What should this print?

After the first iteration, old is now 1. In the second iteration, n=1, so
1==1 and the code in if statement doesn't execute. Since x wasn't defined
outside of the block, it's created a new (or not) in each iteration, and
here it wasn't created, so its value when read (p x) is nil.

--Ken

···

On Sun, 02 Mar 2008 05:04:47 +0000, Bouquet wrote:

Hi,

I was expecting the code below to print 1, 1, but I get 1, nil.

old = nil
[1,1].each do |n|
   if n != old
     x = 1
     old = n
   end
   p x
end

--
Ken (Chanoch) Bloom. PhD candidate. Linguistic Cognition Laboratory.
Department of Computer Science. Illinois Institute of Technology.
http://www.iit.edu/~kbloom1/

With more context:

It's interesting that these two product different output:

old = nil
[1,1].each do |n|
   if n != old
     x = 1
     old = n
   end
   p x
end

old = nil
for n in [1,1]
    if n != old
      x = 1
      old = n
    end
    p x
end

It's not especially interesting. The block passed to each has a local
variable, x, which is nil in the second iteration because it has never been
set. The for loop does not create a new scope, thus the x variable retains
the value it was set to in the previous iteration, i.e. 1.

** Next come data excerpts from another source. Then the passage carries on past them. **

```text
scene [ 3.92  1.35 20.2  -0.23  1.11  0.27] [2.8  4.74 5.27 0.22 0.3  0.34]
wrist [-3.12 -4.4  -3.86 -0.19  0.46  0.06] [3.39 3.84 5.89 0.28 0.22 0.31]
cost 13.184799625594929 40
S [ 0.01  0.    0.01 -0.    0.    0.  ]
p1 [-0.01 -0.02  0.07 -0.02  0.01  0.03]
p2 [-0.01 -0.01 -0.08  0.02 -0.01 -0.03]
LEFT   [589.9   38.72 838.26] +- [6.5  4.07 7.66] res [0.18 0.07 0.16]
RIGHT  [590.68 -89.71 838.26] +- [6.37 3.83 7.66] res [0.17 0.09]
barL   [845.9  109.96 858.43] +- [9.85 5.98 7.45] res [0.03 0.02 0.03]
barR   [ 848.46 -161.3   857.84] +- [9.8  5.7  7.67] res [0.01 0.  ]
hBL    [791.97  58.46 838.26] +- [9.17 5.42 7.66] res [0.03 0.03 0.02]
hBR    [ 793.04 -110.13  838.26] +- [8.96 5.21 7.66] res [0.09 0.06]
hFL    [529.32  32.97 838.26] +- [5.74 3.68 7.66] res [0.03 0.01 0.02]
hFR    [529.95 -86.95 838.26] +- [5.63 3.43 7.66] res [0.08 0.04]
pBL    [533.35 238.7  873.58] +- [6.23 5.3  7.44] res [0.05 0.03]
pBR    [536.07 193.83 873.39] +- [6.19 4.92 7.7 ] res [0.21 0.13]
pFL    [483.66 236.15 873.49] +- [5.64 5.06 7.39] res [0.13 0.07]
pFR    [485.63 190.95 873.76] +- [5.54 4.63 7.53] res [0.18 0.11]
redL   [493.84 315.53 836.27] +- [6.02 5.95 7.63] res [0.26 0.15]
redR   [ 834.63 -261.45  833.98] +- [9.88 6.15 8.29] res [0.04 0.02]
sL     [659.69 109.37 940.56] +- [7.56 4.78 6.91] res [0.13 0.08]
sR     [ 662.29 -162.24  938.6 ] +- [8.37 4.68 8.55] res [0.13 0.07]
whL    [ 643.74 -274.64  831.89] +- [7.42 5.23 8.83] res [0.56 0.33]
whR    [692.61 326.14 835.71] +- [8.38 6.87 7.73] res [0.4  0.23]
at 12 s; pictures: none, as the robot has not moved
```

Amusingly, if you run the two in the same Ruby instance in the opposite
order (the for loop first), you'd see identical output because in that case
x would have been declared in the outer scope and the block would be using
that x by closure.

--Greg

···

On Thu, Apr 10, 2008 at 11:15:04PM +0900, Boson wrote:

With more context:

It's interesting that these two product different output:

old = nil
[1,1].each do |n|
  if n != old
    x = 1
    old = n
  end
  p x
end

old = nil
for n in [1,1]
   if n != old
     x = 1
     old = n
   end
   p x
end

Gregory Seidman wrote:

It's not especially interesting. The block passed to each has a local
variable, x, which is nil in the second iteration because it has never been
set. The for loop does not create a new scope, thus the x variable retains
the value it was set to in the previous iteration, i.e. 1.

Thanks Greg, I'll read up on the creation of scope.

I'd assumed that "for" was just syntactic sugar for "each".